Menambah jawaban pertanyaan Ibu tentang kabar Bapak, kuceritakan juga bahwa sejak Ibuku berpulang, Bapak tinggal sendirian. Bapak memasak nasi sendiri untuk makan beliau sehari-hari dan lauknya dikirimi istri Adik Bungsu yang rumahnya “ungkur2an” dengan rumah Bapak. Kedua rumah tersebut terpisah oleh kebun yang banyak ditumbuhi pisang dan beberapa tanaman lain. Bapak biasa membuat “wedhang” sendiri termasuk saat Ramadhan, minuman untuk berbuka juga beliau buat sendiri.

Dalam dua atau tiga tahun lagi usia Bapak akan mencapai 90 tahun. Itupun kalau tanggal lahir yang tertera di KTP Bapak itu benar adanya. Sedangkan Ibunya Bapak seorang janda miskin buruh tani yang buta huruf, tentulah tidak ada catatan Bapak lahir tanggal dan tahun berapa. Juga menurut cerita orang-orang tua, pada zaman dulu saat mereka lahir orang tua mereka seringkali menambah jumlah angka pada tahun mereka dilahirkan agar menjadi lebih “muda”, tujuannya agar kalau menjadi pegawai masa kerjanya lebih lama, tidak segera pensiun.

“Saat itu menjelang Idul Fitri,” kisah Bapak, satu-satunya kopyah milik Bapak yang sudah bulukan Bapak jemur di atas atap genting untuk dipakai shalat Hari Raya keesokan harinya.

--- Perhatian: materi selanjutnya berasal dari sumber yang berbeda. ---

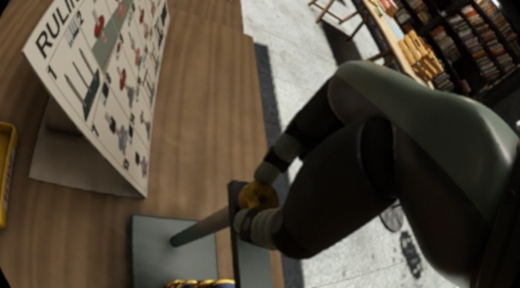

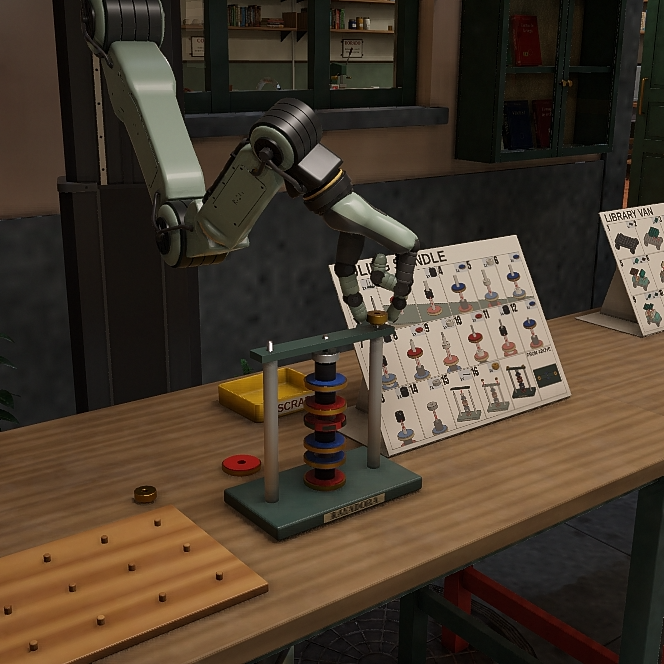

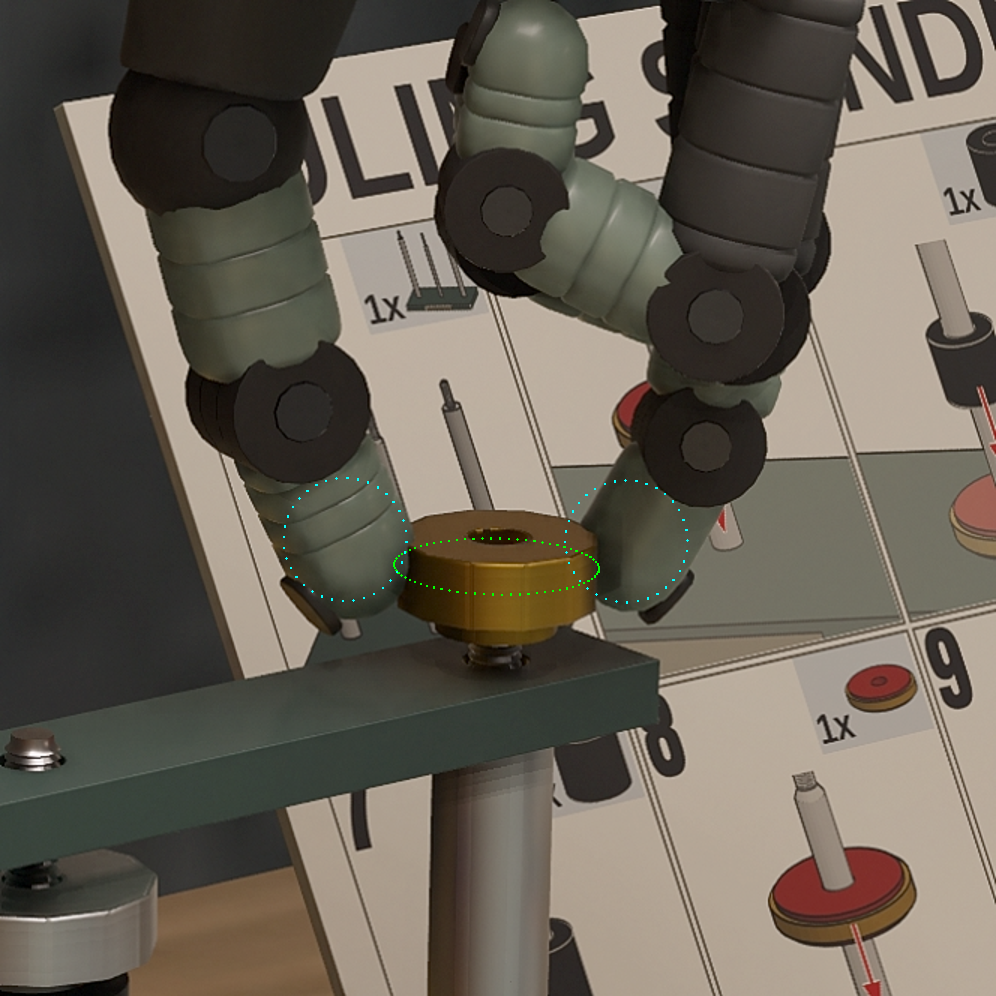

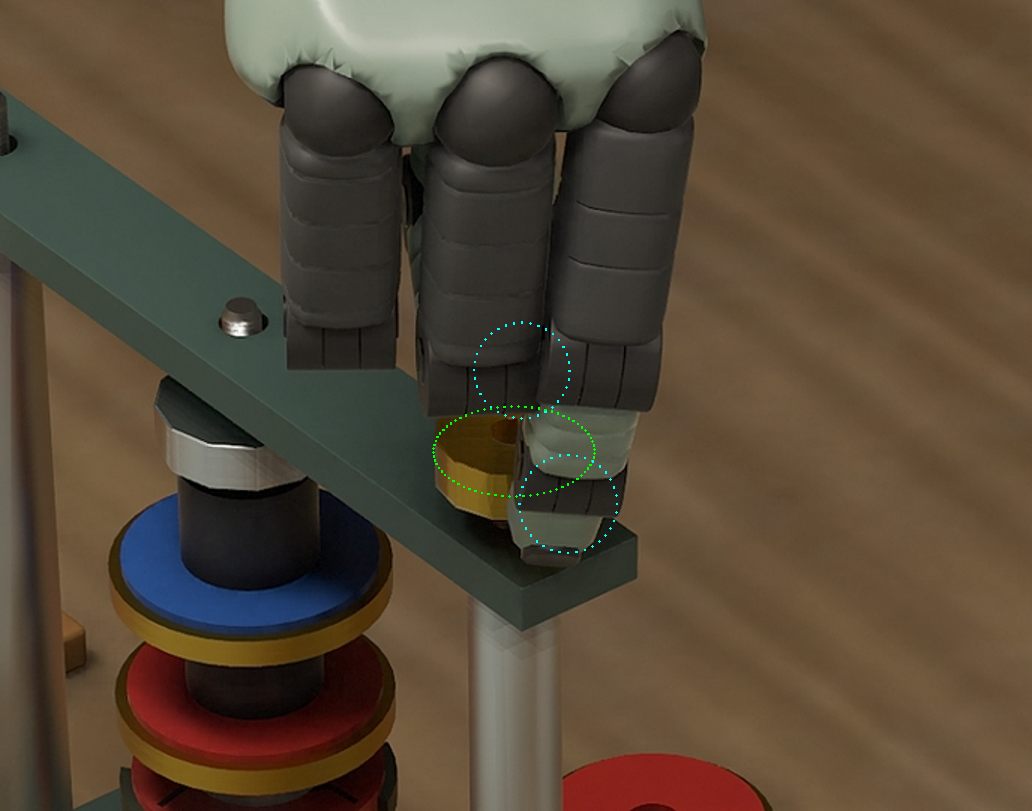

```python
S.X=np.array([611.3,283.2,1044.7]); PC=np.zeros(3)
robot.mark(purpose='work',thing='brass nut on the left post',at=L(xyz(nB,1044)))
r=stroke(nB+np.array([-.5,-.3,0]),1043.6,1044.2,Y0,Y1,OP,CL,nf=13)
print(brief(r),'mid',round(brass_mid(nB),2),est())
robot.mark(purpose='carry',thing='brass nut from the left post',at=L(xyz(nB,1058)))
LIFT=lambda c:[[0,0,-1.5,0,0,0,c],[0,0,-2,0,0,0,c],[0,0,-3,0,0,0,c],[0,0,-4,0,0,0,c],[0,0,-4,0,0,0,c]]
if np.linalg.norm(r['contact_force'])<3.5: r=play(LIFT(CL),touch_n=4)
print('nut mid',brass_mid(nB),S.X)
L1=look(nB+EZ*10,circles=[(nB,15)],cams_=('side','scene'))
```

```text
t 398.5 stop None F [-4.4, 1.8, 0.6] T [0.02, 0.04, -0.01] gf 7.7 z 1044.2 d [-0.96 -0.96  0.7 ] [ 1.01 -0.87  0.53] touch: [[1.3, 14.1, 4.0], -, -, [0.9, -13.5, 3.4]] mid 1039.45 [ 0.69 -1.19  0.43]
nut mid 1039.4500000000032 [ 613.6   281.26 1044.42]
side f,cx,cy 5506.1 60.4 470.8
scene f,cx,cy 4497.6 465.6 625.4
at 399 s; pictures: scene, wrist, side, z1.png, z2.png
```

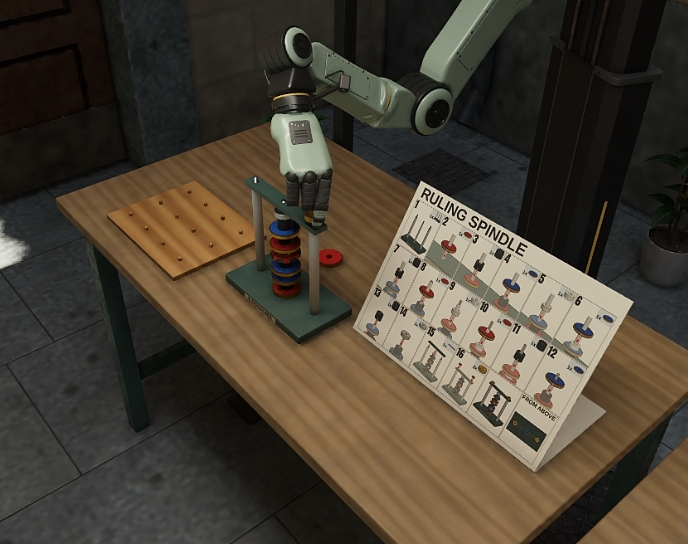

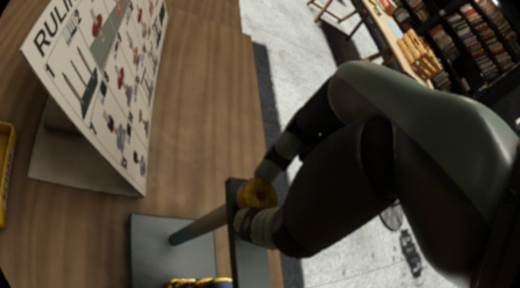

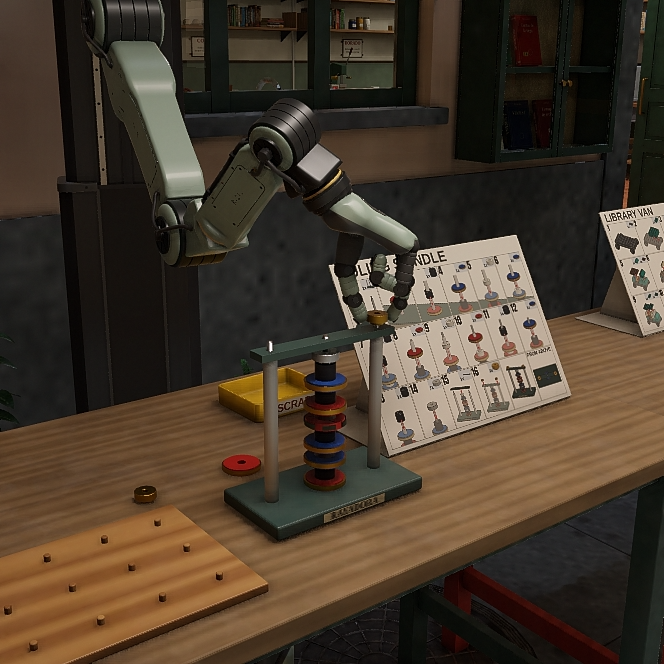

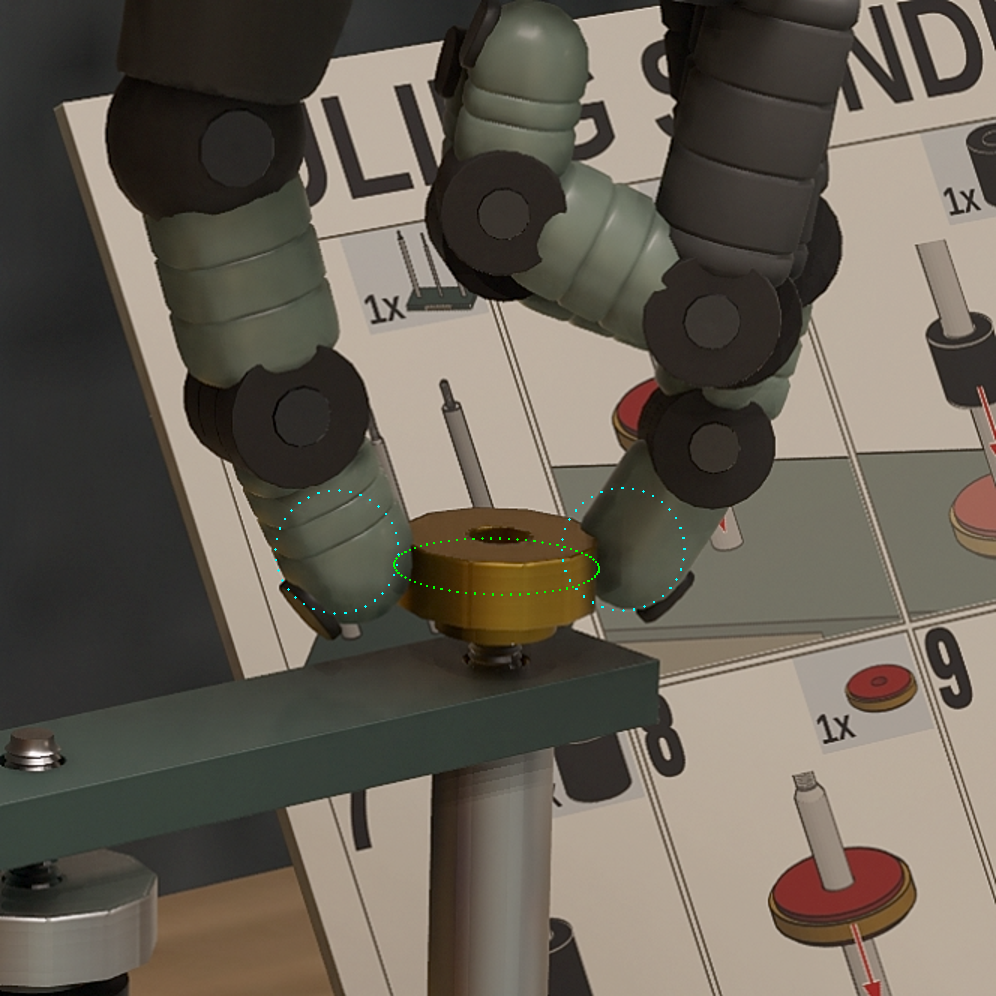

Tak disangka-sangka, hujan deras menerpa dan kopyah itu basah kuyup, tidak bisa dipakai.”

Kali lain, Bapak juga cerita tentang betapa nelangsanya menjalani hidup berumah tangga dalam keadaan serba kekurangan dan itu pun “ngenger”, numpang di rumah orang tua angkat Ibuk, yang juga buliknya. “Saat “ning”mu masih bayi, Bapak tidak bisa membelikan “perlak”. Tidak punya uang.” (Perlak adalah alas tidur bayi biasanya dari bahan yang tidak tembus air agar ompol bayi tidak membasahi Kasur. Perlak ini juga biasanya oleh orang-orang waktu itu biasa dipakai sebagai taplak meja makan.)

Sebagai orang yang menumpang, Bapak dan Ibuk harus bekerja keras. Bapak membantu bekerja di sawah dan kalau musim panen tiba setiap hari menjemur gabah. Ibu melakukan pekerjaan terkait  rumah tangga: mencuci pakaian di sungai, memasak, membersihkan rumah dan lain-lain. …

Kakak Ketiga menangis meraung-raung sambil memangil-manggil nama Bapak; aku dan saudara-saudaraku yang lain juga menangis; Ibu tidak bersuara tapi air matanya berlelehan. Bapak mengalami kecelakaan! Rumah sakit di Pasuruan tidak sanggup menangani. Cidera Bapak terlalu parah, Darah terus menerus keluar dari mulut dan hidung Bapak. Bapak harus dilarikan ke Rumah Sakit Syaiful Anwar Malang. Bagaimana ini? Bagaimana kalau Bapak tidak tertolong? Bagaimana kalau Bapak …?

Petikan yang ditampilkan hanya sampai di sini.